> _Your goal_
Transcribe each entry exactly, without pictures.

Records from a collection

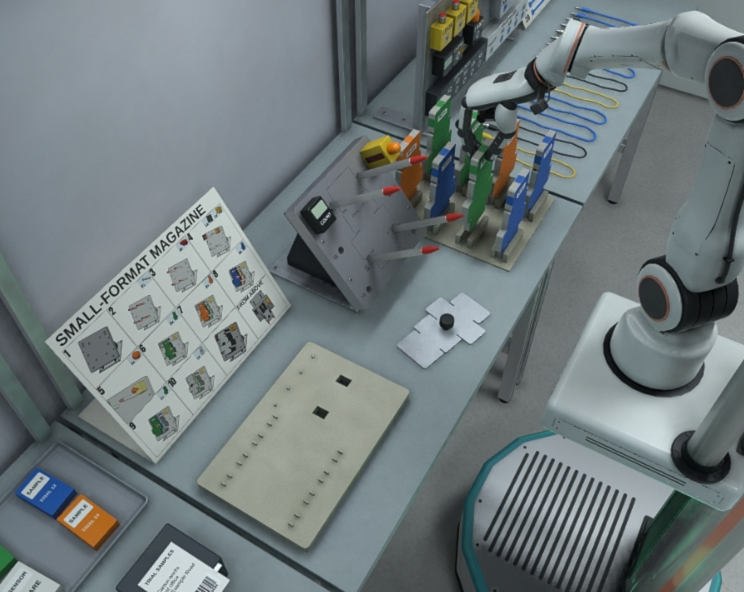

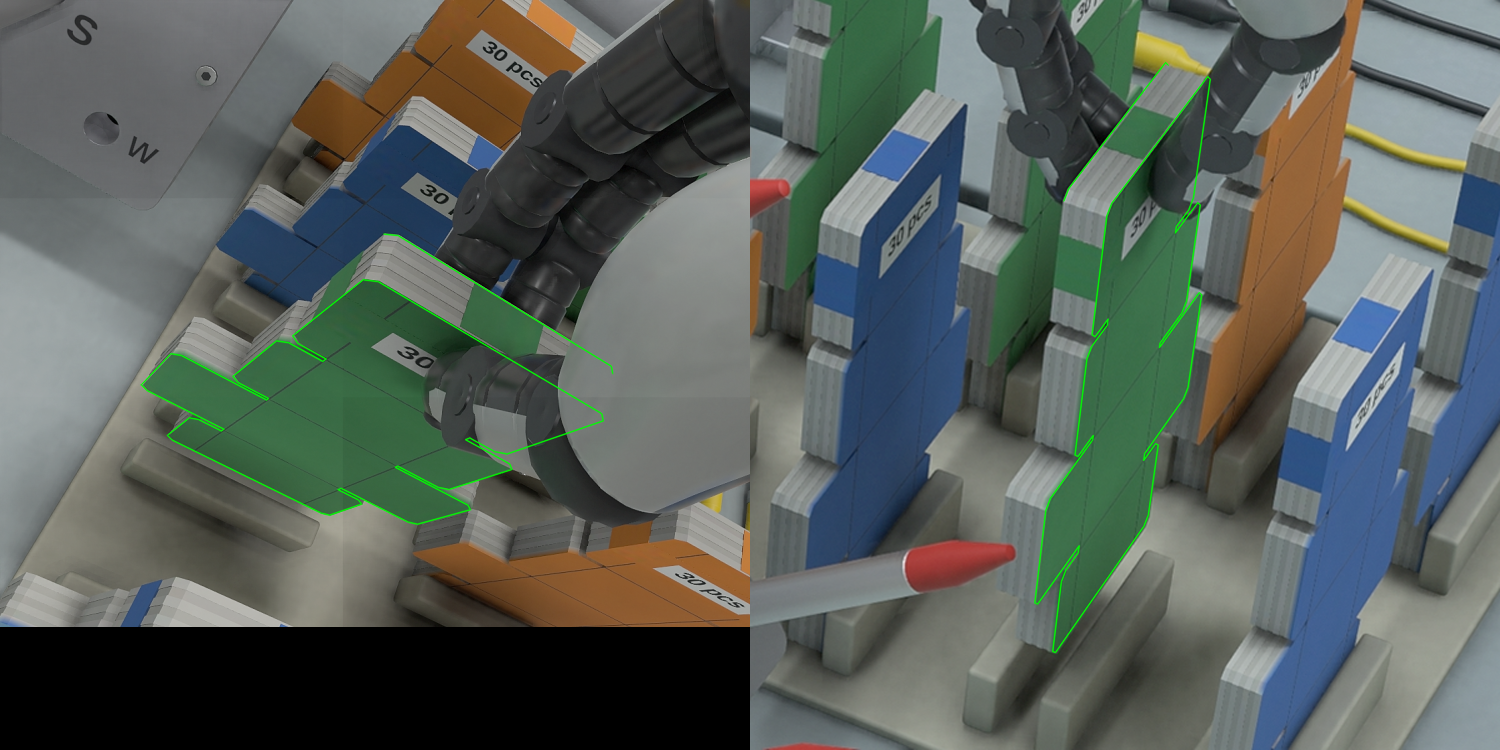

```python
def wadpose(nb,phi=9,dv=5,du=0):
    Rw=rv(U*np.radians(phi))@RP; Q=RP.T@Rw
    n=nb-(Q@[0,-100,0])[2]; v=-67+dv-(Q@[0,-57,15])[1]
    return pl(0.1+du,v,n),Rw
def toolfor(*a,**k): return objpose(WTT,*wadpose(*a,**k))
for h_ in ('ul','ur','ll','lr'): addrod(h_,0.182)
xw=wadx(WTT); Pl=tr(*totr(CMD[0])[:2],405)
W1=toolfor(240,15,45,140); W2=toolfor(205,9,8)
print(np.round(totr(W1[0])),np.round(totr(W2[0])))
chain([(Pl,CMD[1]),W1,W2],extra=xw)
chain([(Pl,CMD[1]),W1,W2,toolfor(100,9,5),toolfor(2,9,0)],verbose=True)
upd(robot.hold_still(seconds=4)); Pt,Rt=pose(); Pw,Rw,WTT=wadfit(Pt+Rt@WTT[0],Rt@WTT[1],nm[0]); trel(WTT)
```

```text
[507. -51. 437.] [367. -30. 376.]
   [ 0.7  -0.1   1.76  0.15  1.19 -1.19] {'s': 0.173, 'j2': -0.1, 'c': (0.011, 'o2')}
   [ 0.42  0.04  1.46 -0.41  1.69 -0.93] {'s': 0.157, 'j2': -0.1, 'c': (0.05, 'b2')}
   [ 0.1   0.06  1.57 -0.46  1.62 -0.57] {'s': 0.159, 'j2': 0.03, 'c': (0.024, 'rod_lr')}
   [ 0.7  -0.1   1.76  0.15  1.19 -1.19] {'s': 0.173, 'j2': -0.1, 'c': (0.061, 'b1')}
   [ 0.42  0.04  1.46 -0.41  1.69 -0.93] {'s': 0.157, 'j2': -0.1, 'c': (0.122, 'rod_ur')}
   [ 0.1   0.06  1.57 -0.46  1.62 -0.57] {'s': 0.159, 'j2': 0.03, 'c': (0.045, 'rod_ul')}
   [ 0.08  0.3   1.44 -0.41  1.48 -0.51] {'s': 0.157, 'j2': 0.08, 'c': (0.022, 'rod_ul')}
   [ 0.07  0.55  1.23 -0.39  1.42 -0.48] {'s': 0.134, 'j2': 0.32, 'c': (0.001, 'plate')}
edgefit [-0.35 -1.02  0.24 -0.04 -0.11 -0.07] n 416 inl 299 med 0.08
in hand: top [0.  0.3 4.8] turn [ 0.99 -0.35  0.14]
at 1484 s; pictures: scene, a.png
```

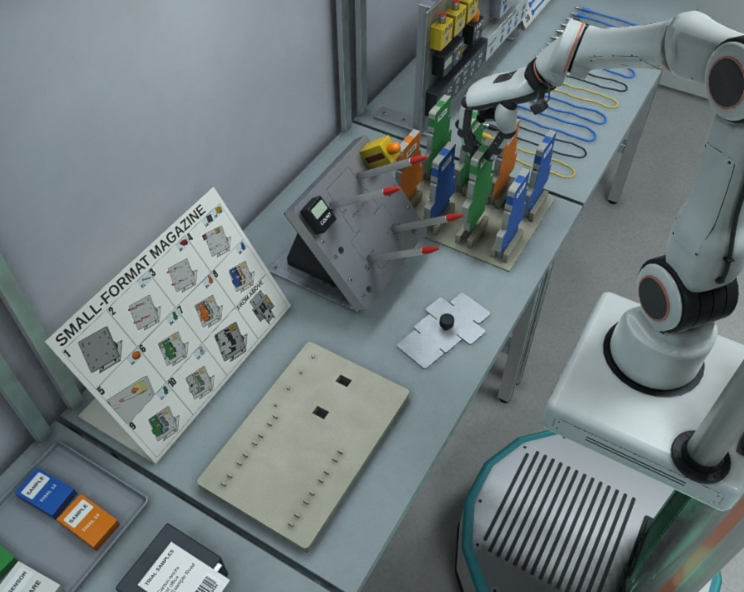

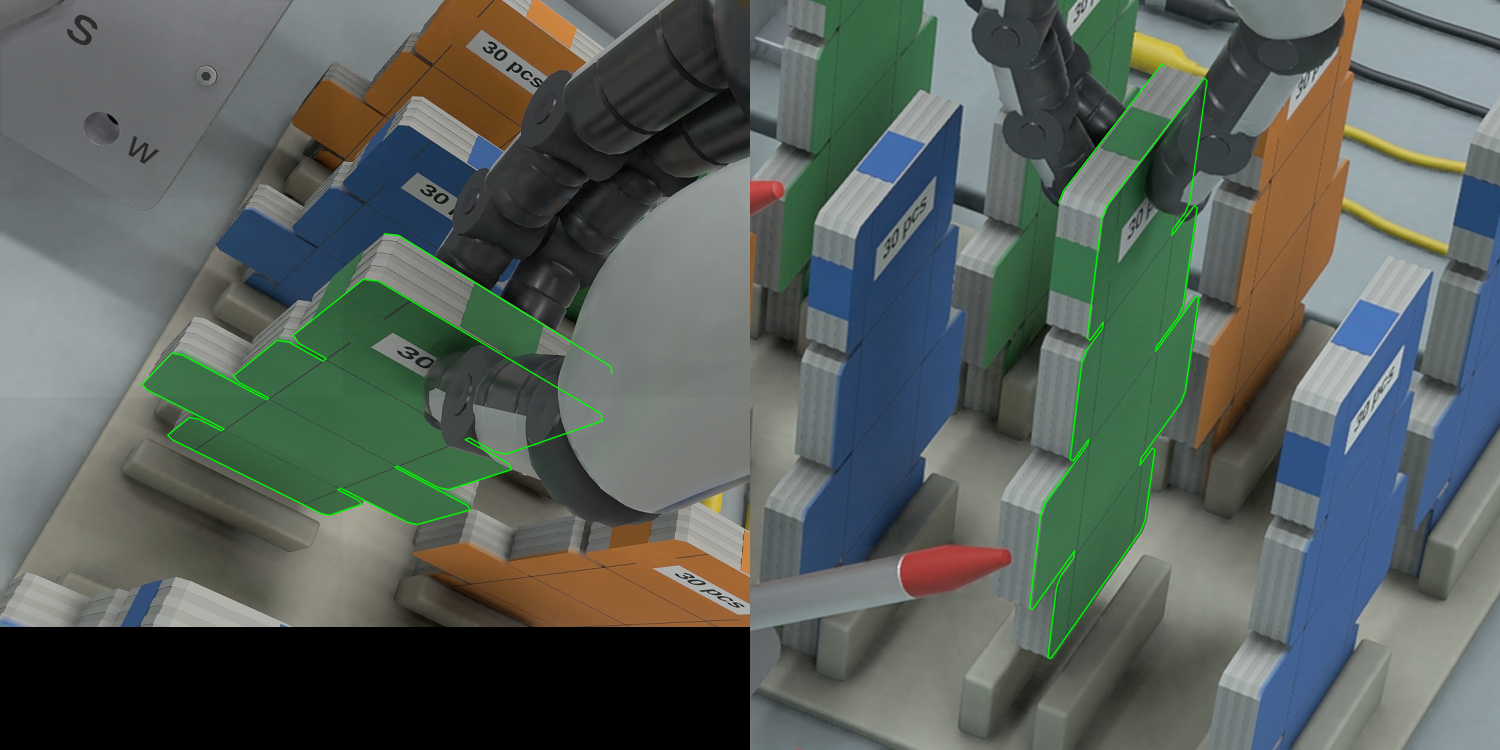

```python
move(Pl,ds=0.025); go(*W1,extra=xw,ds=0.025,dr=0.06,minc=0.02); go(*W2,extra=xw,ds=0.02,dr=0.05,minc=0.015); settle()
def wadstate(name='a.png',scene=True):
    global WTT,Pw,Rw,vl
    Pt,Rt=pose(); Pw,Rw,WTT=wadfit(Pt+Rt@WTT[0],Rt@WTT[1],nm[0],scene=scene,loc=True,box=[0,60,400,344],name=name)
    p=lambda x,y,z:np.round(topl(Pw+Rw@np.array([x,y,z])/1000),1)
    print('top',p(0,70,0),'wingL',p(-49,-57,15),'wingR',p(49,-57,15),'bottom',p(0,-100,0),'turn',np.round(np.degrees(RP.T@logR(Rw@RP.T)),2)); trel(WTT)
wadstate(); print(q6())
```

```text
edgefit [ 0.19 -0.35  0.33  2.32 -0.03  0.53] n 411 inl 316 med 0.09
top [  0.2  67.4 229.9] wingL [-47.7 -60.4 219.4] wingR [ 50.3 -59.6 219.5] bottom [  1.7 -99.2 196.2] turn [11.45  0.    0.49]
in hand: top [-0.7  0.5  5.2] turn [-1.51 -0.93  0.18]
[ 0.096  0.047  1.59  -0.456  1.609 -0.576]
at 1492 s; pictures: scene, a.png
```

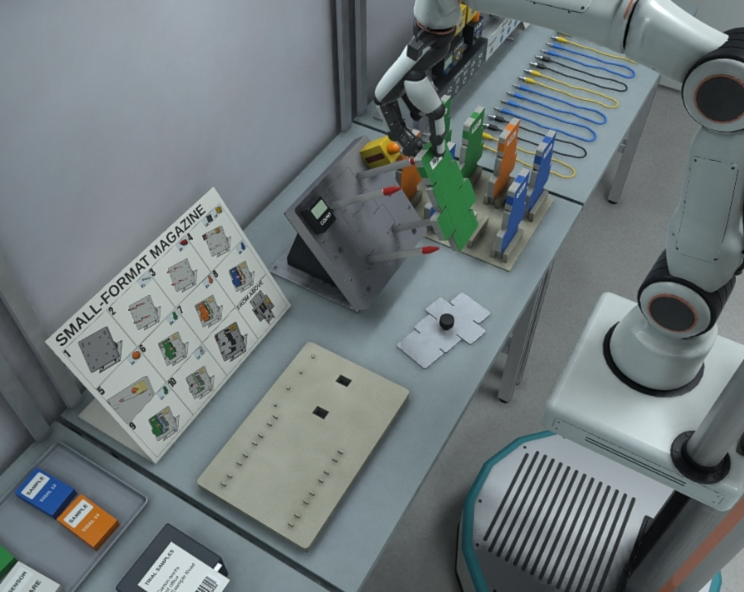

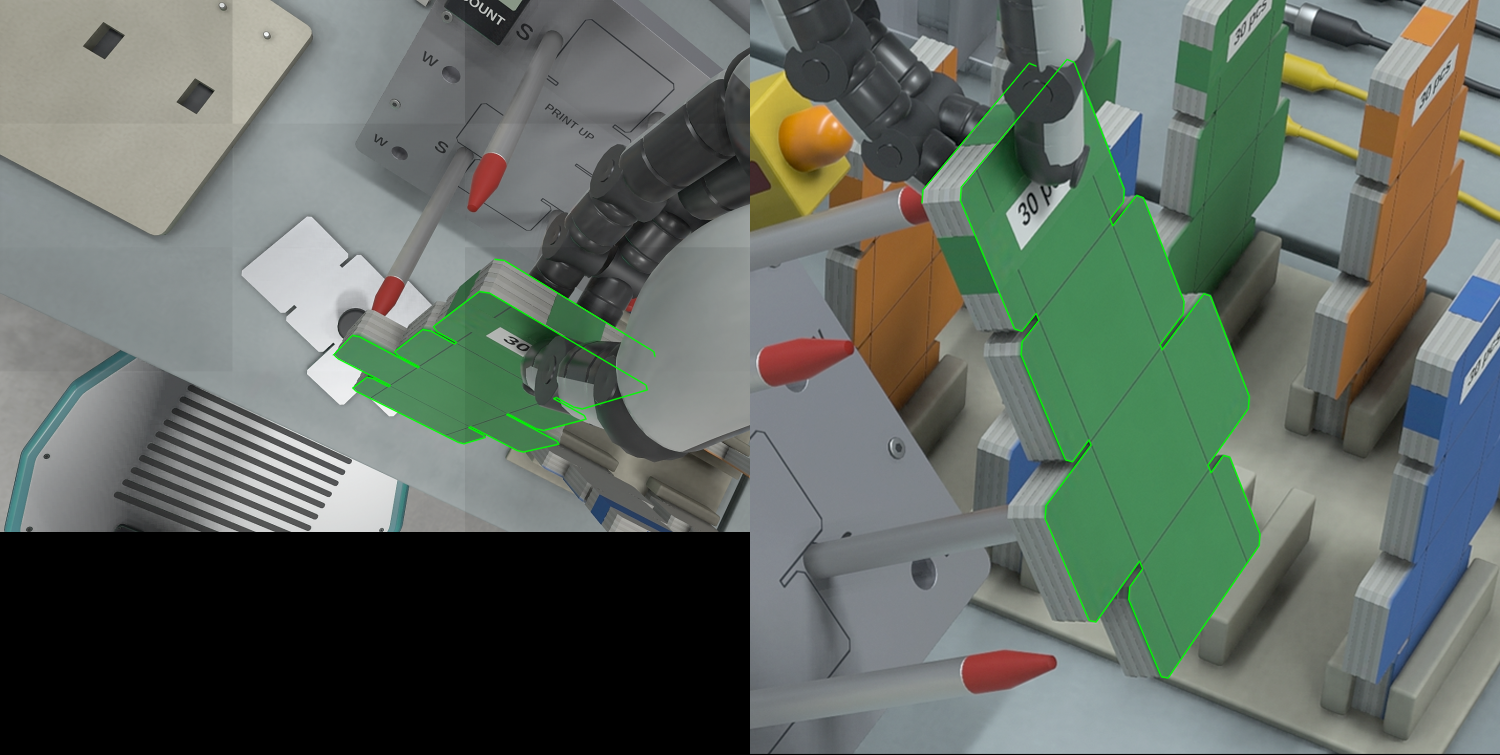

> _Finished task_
```python
def wadpose(nb,phi=9,dv=5,du=0):
    Rw=rv(U*np.radians(phi))@RP; Q=RP.T@Rw
    n=nb-(Q@[0,-100,0])[2]; v=-67+dv-(Q@[0,-57,15])[1]
    return pl(0.1+du,v,n),Rw
def toolfor(*a,**k): return objpose(WTT,*wadpose(*a,**k))
for h_ in ('ul','ur','ll','lr'): addrod(h_,0.182)
xw=wadx(WTT); Pl=tr(*totr(CMD[0])[:2],405)
W1=toolfor(240,15,45,140); W2=toolfor(205,9,8)
print(np.round(totr(W1[0])),np.round(totr(W2[0])))
chain([(Pl,CMD[1]),W1,W2],extra=xw)
chain([(Pl,CMD[1]),W1,W2,toolfor(100,9,5),toolfor(2,9,0)],verbose=True)
upd(robot.hold_still(seconds=4)); Pt,Rt=pose(); Pw,Rw,WTT=wadfit(Pt+Rt@WTT[0],Rt@WTT[1],nm[0]); trel(WTT)
```

```text
[507. -51. 437.] [367. -30. 376.]
   [ 0.7  -0.1   1.76  0.15  1.19 -1.19] {'s': 0.173, 'j2': -0.1, 'c': (0.011, 'o2')}
   [ 0.42  0.04  1.46 -0.41  1.69 -0.93] {'s': 0.157, 'j2': -0.1, 'c': (0.05, 'b2')}
   [ 0.1   0.06  1.57 -0.46  1.62 -0.57] {'s': 0.159, 'j2': 0.03, 'c': (0.024, 'rod_lr')}
   [ 0.7  -0.1   1.76  0.15  1.19 -1.19] {'s': 0.173, 'j2': -0.1, 'c': (0.061, 'b1')}
   [ 0.42  0.04  1.46 -0.41  1.69 -0.93] {'s': 0.157, 'j2': -0.1, 'c': (0.122, 'rod_ur')}
   [ 0.1   0.06  1.57 -0.46  1.62 -0.57] {'s': 0.159, 'j2': 0.03, 'c': (0.045, 'rod_ul')}
   [ 0.08  0.3   1.44 -0.41  1.48 -0.51] {'s': 0.157, 'j2': 0.08, 'c': (0.022, 'rod_ul')}
   [ 0.07  0.55  1.23 -0.39  1.42 -0.48] {'s': 0.134, 'j2': 0.32, 'c': (0.001, 'plate')}
edgefit [-0.35 -1.02  0.24 -0.04 -0.11 -0.07] n 416 inl 299 med 0.08
in hand: top [0.  0.3 4.8] turn [ 0.99 -0.35  0.14]
at 1484 s; pictures: scene, a.png
```



```python
move(Pl,ds=0.025); go(*W1,extra=xw,ds=0.025,dr=0.06,minc=0.02); go(*W2,extra=xw,ds=0.02,dr=0.05,minc=0.015); settle()
def wadstate(name='a.png',scene=True):
    global WTT,Pw,Rw,vl
    Pt,Rt=pose(); Pw,Rw,WTT=wadfit(Pt+Rt@WTT[0],Rt@WTT[1],nm[0],scene=scene,loc=True,box=[0,60,400,344],name=name)
    p=lambda x,y,z:np.round(topl(Pw+Rw@np.array([x,y,z])/1000),1)
    print('top',p(0,70,0),'wingL',p(-49,-57,15),'wingR',p(49,-57,15),'bottom',p(0,-100,0),'turn',np.round(np.degrees(RP.T@logR(Rw@RP.T)),2)); trel(WTT)
wadstate(); print(q6())
```

```text
edgefit [ 0.19 -0.35  0.33  2.32 -0.03  0.53] n 411 inl 316 med 0.09
top [  0.2  67.4 229.9] wingL [-47.7 -60.4 219.4] wingR [ 50.3 -59.6 219.5] bottom [  1.7 -99.2 196.2] turn [11.45  0.    0.49]
in hand: top [-0.7  0.5  5.2] turn [-1.51 -0.93  0.18]
[ 0.096  0.047  1.59  -0.456  1.609 -0.576]
at 1492 s; pictures: scene, a.png
```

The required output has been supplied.